Question

How do you factor \[{{a}^{2}}+4b-ab-4a\]?

Answer 1

Hint: First of all, we should identify the common parts in different terms. Now we should share these parts from these terms. We should continue this process until the given expression is converted into a collection of linear factors. In this way, we can factor the given expression into linear factors.

Complete step by step solution:
From the question, it is clear that we have to find the factor of \[{{a}^{2}}+4b-ab-4a\]. Let us assume that
\[f(a,b)={{a}^{2}}+4b-ab-4a\]
Let us assume
\[f(a,b)={{a}^{2}}+4b-ab-4a....(1)\]
Now let us rearrange the terms in equation (1).
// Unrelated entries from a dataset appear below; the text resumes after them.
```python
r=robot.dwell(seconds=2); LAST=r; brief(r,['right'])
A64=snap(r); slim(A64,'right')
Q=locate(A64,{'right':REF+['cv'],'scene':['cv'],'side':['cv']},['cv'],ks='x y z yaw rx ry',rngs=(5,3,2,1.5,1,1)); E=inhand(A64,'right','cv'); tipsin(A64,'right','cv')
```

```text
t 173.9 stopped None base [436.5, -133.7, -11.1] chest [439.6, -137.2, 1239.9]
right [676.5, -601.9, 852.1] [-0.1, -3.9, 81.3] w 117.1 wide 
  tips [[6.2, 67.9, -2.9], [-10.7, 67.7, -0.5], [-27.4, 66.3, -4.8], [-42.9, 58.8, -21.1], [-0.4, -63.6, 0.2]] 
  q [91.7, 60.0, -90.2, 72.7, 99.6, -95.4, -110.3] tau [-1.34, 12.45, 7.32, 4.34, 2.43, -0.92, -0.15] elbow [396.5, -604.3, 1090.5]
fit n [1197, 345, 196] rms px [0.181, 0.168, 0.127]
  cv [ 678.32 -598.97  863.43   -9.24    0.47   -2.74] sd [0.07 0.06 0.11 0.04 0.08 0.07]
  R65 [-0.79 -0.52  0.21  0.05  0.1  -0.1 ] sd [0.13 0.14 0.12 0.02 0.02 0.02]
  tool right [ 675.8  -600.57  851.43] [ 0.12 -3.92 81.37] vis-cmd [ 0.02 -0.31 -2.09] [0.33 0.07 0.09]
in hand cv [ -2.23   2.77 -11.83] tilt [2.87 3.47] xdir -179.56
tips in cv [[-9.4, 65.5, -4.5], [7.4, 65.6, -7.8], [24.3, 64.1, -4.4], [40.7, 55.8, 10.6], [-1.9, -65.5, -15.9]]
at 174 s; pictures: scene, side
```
Then we get,
\[\Rightarrow f(a,b)={{a}^{2}}-ab+4b-4a\]
Now we can take as common in the first two terms and 4 as common in other terms. Then, we get the equation as follows
\[\begin{align}
  & \Rightarrow f(a,b)=a(a-b)+4(b-a) \\
 & \Rightarrow f(a,b)=a(a-b)-4(a-b) \\
\end{align}\]
Now let us assume that,
\[\Rightarrow f(a,b)=a(a-b)-4(a-b).....(2)\]
Now we can take \[a-b\] as common in equation (2). Now we get the equation as follows.
\[\Rightarrow f(a,b)=(a-b)(a-4)\]
Now let us assume that,
\[\Rightarrow f(a,b)=(a-b)(a-4).....(3)\]
From equation (3), it is clear that the factors \[{{a}^{2}}+4b-ab-4a\] are \[(a-b)\] and \[(a-4)\].
So, we can write the solution for the given question as follows.
\[\Rightarrow {{a}^{2}}+4b-ab-4a=(a-b)(a-4)\].
Hence, in this way we can factor \[{{a}^{2}}+4b-ab-4a\].

Note:
Students should avoid calculation mistakes while solving this problem and while taking terms as common. Because if a small mistake is made, then the final answer will get interrupted. So, these mistakes should be avoided while solving this problem. Students should also have a clear view of the concept. For example in equation 1 if we take \[-ab\] and \[-4a\]into consideration without rearrangement the solution will be wrong.